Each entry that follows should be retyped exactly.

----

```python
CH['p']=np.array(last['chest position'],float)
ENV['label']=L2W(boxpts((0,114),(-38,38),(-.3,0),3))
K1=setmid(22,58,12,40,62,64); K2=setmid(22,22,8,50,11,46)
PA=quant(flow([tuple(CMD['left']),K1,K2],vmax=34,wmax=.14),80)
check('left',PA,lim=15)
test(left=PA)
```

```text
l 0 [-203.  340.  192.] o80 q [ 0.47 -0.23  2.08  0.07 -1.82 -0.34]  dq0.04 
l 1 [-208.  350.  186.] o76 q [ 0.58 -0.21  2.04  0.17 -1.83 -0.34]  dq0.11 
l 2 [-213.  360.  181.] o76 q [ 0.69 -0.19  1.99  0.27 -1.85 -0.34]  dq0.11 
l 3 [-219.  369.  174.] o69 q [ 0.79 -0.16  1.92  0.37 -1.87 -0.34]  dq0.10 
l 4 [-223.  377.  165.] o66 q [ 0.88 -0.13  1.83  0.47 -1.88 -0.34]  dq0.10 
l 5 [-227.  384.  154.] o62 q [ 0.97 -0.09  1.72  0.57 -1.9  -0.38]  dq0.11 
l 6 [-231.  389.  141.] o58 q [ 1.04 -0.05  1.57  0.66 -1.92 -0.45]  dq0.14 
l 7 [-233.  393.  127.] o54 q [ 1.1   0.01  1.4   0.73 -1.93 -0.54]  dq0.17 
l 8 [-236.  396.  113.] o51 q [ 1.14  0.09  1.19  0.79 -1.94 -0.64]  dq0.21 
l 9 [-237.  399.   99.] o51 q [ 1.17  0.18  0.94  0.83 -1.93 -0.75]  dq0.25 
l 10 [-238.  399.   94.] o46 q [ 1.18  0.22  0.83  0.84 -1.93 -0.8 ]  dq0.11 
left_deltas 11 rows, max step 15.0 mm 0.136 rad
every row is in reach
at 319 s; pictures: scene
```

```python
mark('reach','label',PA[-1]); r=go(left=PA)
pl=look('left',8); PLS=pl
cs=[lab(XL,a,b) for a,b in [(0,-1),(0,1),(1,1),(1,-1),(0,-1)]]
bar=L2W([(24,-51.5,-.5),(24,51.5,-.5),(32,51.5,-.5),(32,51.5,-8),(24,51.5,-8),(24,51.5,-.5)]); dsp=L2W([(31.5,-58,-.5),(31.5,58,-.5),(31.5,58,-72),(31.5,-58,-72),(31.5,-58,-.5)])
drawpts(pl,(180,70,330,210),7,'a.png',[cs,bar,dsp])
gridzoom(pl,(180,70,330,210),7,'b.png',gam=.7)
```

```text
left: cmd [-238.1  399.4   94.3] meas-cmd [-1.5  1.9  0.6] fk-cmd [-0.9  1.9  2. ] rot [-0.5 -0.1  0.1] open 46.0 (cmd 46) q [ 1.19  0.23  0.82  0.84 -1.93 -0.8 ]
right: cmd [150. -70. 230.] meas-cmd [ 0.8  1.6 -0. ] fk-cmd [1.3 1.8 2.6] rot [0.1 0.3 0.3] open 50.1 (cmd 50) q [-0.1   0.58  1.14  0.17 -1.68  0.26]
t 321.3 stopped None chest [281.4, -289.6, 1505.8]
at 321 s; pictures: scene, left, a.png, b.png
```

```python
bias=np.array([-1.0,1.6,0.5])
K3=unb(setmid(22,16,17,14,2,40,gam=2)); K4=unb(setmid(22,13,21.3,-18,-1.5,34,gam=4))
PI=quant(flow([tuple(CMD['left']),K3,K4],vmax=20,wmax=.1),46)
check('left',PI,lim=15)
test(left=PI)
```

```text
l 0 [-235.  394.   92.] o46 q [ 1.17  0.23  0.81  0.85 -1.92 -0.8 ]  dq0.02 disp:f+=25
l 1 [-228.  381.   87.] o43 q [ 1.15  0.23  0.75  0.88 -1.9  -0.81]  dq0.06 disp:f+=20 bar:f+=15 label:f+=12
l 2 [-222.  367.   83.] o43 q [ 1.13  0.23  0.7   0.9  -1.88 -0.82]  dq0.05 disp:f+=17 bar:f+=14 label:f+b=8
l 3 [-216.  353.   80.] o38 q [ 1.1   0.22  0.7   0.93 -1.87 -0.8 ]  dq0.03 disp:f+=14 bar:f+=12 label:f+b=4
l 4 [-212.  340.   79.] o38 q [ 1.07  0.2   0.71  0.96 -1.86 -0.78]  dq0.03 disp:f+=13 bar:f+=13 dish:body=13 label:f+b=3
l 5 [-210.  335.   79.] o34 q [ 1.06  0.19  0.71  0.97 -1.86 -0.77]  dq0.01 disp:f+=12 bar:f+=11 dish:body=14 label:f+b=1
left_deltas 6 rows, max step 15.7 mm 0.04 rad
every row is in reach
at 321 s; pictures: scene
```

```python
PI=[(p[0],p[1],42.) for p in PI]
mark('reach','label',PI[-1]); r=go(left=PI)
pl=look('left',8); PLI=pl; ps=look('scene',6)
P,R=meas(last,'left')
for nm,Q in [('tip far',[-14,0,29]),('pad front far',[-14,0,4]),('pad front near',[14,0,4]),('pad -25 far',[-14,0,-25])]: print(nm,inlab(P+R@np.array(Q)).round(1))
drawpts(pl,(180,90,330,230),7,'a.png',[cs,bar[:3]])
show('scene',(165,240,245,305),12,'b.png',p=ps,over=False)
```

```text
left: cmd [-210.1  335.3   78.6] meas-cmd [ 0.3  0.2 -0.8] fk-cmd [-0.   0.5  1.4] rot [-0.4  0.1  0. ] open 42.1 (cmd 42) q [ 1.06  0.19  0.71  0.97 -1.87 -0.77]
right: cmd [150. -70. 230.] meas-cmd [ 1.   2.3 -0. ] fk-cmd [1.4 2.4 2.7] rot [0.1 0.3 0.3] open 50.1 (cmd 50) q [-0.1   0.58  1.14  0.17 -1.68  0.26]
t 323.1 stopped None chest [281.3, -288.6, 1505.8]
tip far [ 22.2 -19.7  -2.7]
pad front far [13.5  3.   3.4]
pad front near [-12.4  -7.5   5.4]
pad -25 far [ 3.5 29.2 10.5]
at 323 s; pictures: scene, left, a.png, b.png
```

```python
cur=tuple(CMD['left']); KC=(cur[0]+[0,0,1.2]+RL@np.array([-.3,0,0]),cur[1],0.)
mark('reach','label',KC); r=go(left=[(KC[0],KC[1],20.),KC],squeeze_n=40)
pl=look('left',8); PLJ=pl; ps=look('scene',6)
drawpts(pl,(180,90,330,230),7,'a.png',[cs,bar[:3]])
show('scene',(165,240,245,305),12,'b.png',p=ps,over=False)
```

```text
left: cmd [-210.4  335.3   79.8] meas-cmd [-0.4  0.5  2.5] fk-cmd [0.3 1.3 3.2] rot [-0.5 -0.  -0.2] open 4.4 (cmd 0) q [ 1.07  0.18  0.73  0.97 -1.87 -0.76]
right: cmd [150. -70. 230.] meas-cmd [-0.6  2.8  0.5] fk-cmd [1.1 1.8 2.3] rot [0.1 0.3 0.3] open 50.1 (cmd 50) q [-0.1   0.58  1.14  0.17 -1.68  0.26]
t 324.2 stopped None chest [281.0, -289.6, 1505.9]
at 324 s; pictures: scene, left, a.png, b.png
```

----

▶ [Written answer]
```python
CH['p']=np.array(last['chest position'],float)
ENV['label']=L2W(boxpts((0,114),(-38,38),(-.3,0),3))
K1=setmid(22,58,12,40,62,64); K2=setmid(22,22,8,50,11,46)
PA=quant(flow([tuple(CMD['left']),K1,K2],vmax=34,wmax=.14),80)
check('left',PA,lim=15)
test(left=PA)
```

```text
l 0 [-203.  340.  192.] o80 q [ 0.47 -0.23  2.08  0.07 -1.82 -0.34]  dq0.04 
l 1 [-208.  350.  186.] o76 q [ 0.58 -0.21  2.04  0.17 -1.83 -0.34]  dq0.11 
l 2 [-213.  360.  181.] o76 q [ 0.69 -0.19  1.99  0.27 -1.85 -0.34]  dq0.11 
l 3 [-219.  369.  174.] o69 q [ 0.79 -0.16  1.92  0.37 -1.87 -0.34]  dq0.10 
l 4 [-223.  377.  165.] o66 q [ 0.88 -0.13  1.83  0.47 -1.88 -0.34]  dq0.10 
l 5 [-227.  384.  154.] o62 q [ 0.97 -0.09  1.72  0.57 -1.9  -0.38]  dq0.11 
l 6 [-231.  389.  141.] o58 q [ 1.04 -0.05  1.57  0.66 -1.92 -0.45]  dq0.14 
l 7 [-233.  393.  127.] o54 q [ 1.1   0.01  1.4   0.73 -1.93 -0.54]  dq0.17 
l 8 [-236.  396.  113.] o51 q [ 1.14  0.09  1.19  0.79 -1.94 -0.64]  dq0.21 
l 9 [-237.  399.   99.] o51 q [ 1.17  0.18  0.94  0.83 -1.93 -0.75]  dq0.25 
l 10 [-238.  399.   94.] o46 q [ 1.18  0.22  0.83  0.84 -1.93 -0.8 ]  dq0.11 
left_deltas 11 rows, max step 15.0 mm 0.136 rad
every row is in reach
at 319 s; pictures: scene
```

```python
mark('reach','label',PA[-1]); r=go(left=PA)
pl=look('left',8); PLS=pl
cs=[lab(XL,a,b) for a,b in [(0,-1),(0,1),(1,1),(1,-1),(0,-1)]]
bar=L2W([(24,-51.5,-.5),(24,51.5,-.5),(32,51.5,-.5),(32,51.5,-8),(24,51.5,-8),(24,51.5,-.5)]); dsp=L2W([(31.5,-58,-.5),(31.5,58,-.5),(31.5,58,-72),(31.5,-58,-72),(31.5,-58,-.5)])
drawpts(pl,(180,70,330,210),7,'a.png',[cs,bar,dsp])
gridzoom(pl,(180,70,330,210),7,'b.png',gam=.7)
```

```text
left: cmd [-238.1  399.4   94.3] meas-cmd [-1.5  1.9  0.6] fk-cmd [-0.9  1.9  2. ] rot [-0.5 -0.1  0.1] open 46.0 (cmd 46) q [ 1.19  0.23  0.82  0.84 -1.93 -0.8 ]
right: cmd [150. -70. 230.] meas-cmd [ 0.8  1.6 -0. ] fk-cmd [1.3 1.8 2.6] rot [0.1 0.3 0.3] open 50.1 (cmd 50) q [-0.1   0.58  1.14  0.17 -1.68  0.26]
t 321.3 stopped None chest [281.4, -289.6, 1505.8]
at 321 s; pictures: scene, left, a.png, b.png
```

```python
bias=np.array([-1.0,1.6,0.5])
K3=unb(setmid(22,16,17,14,2,40,gam=2)); K4=unb(setmid(22,13,21.3,-18,-1.5,34,gam=4))
PI=quant(flow([tuple(CMD['left']),K3,K4],vmax=20,wmax=.1),46)
check('left',PI,lim=15)
test(left=PI)
```

```text
l 0 [-235.  394.   92.] o46 q [ 1.17  0.23  0.81  0.85 -1.92 -0.8 ]  dq0.02 disp:f+=25
l 1 [-228.  381.   87.] o43 q [ 1.15  0.23  0.75  0.88 -1.9  -0.81]  dq0.06 disp:f+=20 bar:f+=15 label:f+=12
l 2 [-222.  367.   83.] o43 q [ 1.13  0.23  0.7   0.9  -1.88 -0.82]  dq0.05 disp:f+=17 bar:f+=14 label:f+b=8
l 3 [-216.  353.   80.] o38 q [ 1.1   0.22  0.7   0.93 -1.87 -0.8 ]  dq0.03 disp:f+=14 bar:f+=12 label:f+b=4
l 4 [-212.  340.   79.] o38 q [ 1.07  0.2   0.71  0.96 -1.86 -0.78]  dq0.03 disp:f+=13 bar:f+=13 dish:body=13 label:f+b=3
l 5 [-210.  335.   79.] o34 q [ 1.06  0.19  0.71  0.97 -1.86 -0.77]  dq0.01 disp:f+=12 bar:f+=11 dish:body=14 label:f+b=1
left_deltas 6 rows, max step 15.7 mm 0.04 rad
every row is in reach
at 321 s; pictures: scene
```

```python
PI=[(p[0],p[1],42.) for p in PI]
mark('reach','label',PI[-1]); r=go(left=PI)
pl=look('left',8); PLI=pl; ps=look('scene',6)
P,R=meas(last,'left')
for nm,Q in [('tip far',[-14,0,29]),('pad front far',[-14,0,4]),('pad front near',[14,0,4]),('pad -25 far',[-14,0,-25])]: print(nm,inlab(P+R@np.array(Q)).round(1))
drawpts(pl,(180,90,330,230),7,'a.png',[cs,bar[:3]])
show('scene',(165,240,245,305),12,'b.png',p=ps,over=False)
```

```text
left: cmd [-210.1  335.3   78.6] meas-cmd [ 0.3  0.2 -0.8] fk-cmd [-0.   0.5  1.4] rot [-0.4  0.1  0. ] open 42.1 (cmd 42) q [ 1.06  0.19  0.71  0.97 -1.87 -0.77]
right: cmd [150. -70. 230.] meas-cmd [ 1.   2.3 -0. ] fk-cmd [1.4 2.4 2.7] rot [0.1 0.3 0.3] open 50.1 (cmd 50) q [-0.1   0.58  1.14  0.17 -1.68  0.26]
t 323.1 stopped None chest [281.3, -288.6, 1505.8]
tip far [ 22.2 -19.7  -2.7]
pad front far [13.5  3.   3.4]
pad front near [-12.4  -7.5   5.4]
pad -25 far [ 3.5 29.2 10.5]
at 323 s; pictures: scene, left, a.png, b.png
```

```python
cur=tuple(CMD['left']); KC=(cur[0]+[0,0,1.2]+RL@np.array([-.3,0,0]),cur[1],0.)
mark('reach','label',KC); r=go(left=[(KC[0],KC[1],20.),KC],squeeze_n=40)
pl=look('left',8); PLJ=pl; ps=look('scene',6)
drawpts(pl,(180,90,330,230),7,'a.png',[cs,bar[:3]])
show('scene',(165,240,245,305),12,'b.png',p=ps,over=False)
```

```text
left: cmd [-210.4  335.3   79.8] meas-cmd [-0.4  0.5  2.5] fk-cmd [0.3 1.3 3.2] rot [-0.5 -0.  -0.2] open 4.4 (cmd 0) q [ 1.07  0.18  0.73  0.97 -1.87 -0.76]
right: cmd [150. -70. 230.] meas-cmd [-0.6  2.8  0.5] fk-cmd [1.1 1.8 2.3] rot [0.1 0.3 0.3] open 50.1 (cmd 50) q [-0.1   0.58  1.14  0.17 -1.68  0.26]
t 324.2 stopped None chest [281.0, -289.6, 1505.9]
at 324 s; pictures: scene, left, a.png, b.png
```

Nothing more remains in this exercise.